Spec? I'm not talking theoretical stuff here. I'm literally talking about what I do for a living. Part of that job is communicating this information in broad terms to other parts of the business. Let me be perfectly clear here: nobody with a business mindset would be pushing for this kind of thing because it's free market research, and keeping your finger on the pulse of public opinion is invaluable for marketing, communication, public relations, and business strategy. if something is not performing well, you want to know immediately so you can determine what - if anything - you need to do for damage control.

You are right in that I'm speaking from the position of someone working with this data, but you're wrong in assuming that the data and the insights we glean from it isn't shared with the rest of the company; sharing that information is the whole damn point.

Didn't know they could. Which only begs the question why disabling dislikes does anything. This can only be for manipulative algorithmic purposes, I'd assume.
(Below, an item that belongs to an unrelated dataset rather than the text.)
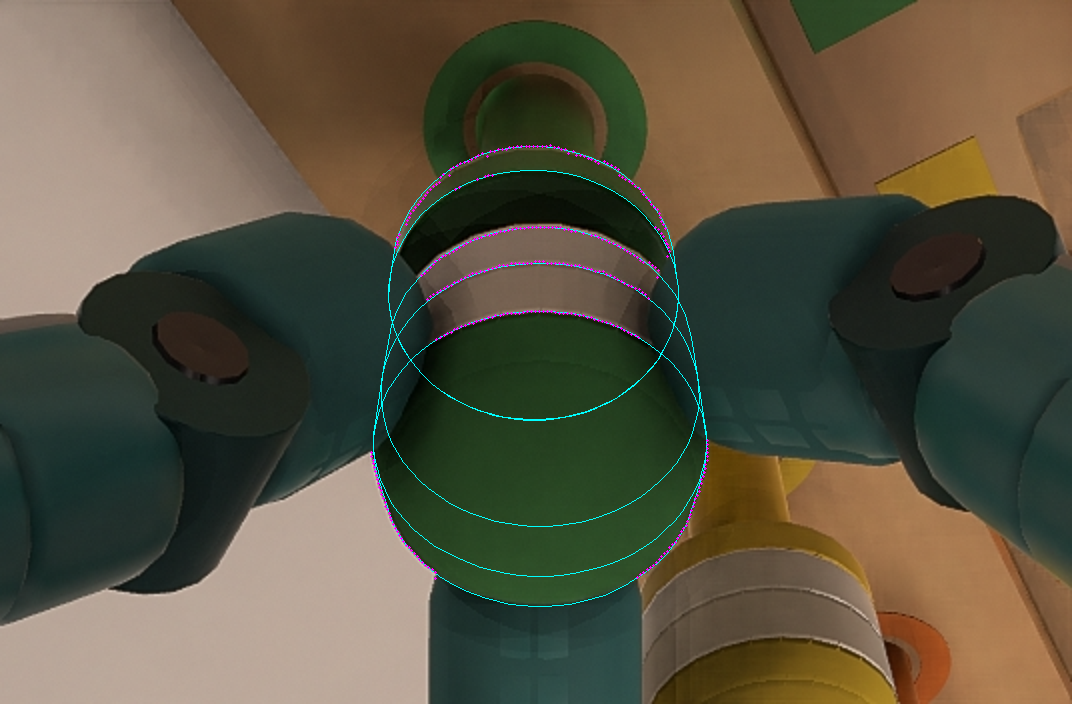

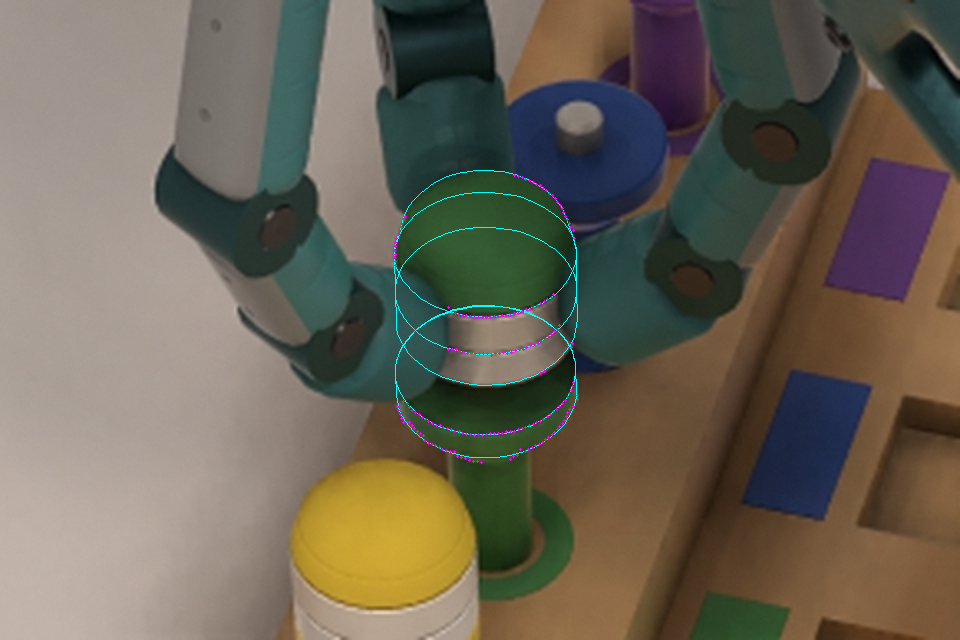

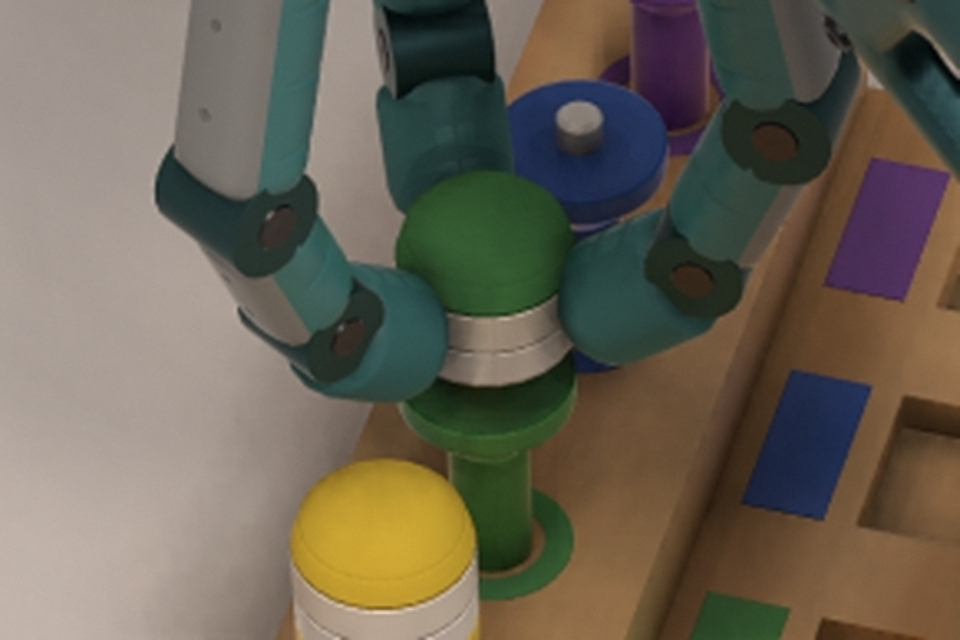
I'm not sure how telling dislikes are, though. I mean, consider how many people sit through an entire video's content... just to ultimately dislike it. I've started hundreds of videos and stopped them after a minute or two and they weren't even worth my time to officially dislike them. It takes a second to dislike a video. It also takes a second to like a video, but a like is more telling since it means someone ostensibly sat through it and enjoyed it enough to throw their hat in the ring of "yes, I want to see more stuff like that." I'm probably what most would considered a liberal; I could go on YouTube right now and click on as many conservative videos as I can find and dislike them within 5 seconds of the video even playing. Conversely, as a liberal, I could find as many liberal videos that align with my thinking, and I'd probably watch those videos in their entirety to appreciate the echo chamber of my beliefs, and I'd "like" them. Point being, I think dislikes should be less heavily weighted than likes for the simple fact that they can be easily weaponized.
You could, yes, but as I said, it's "another point of data", not the point of data. Much like most other data points, they're much less useful in isolation and bereft of context. Seeing that some rando disliked the video means very little on its own. Seeing, however, that there was a dislike spike on during the week of <insert week here>, during which time you saw a bunch of first-time viewers with a high bounce rate? That's a good indication that something other than the video was the cause. If your video is 10 minutes long and you see that it has a bunch of dislikes and the average view time is 4:32? That gives you a good starting point to figure out where you lost your audience and that the problem wasn't that you simply bored them.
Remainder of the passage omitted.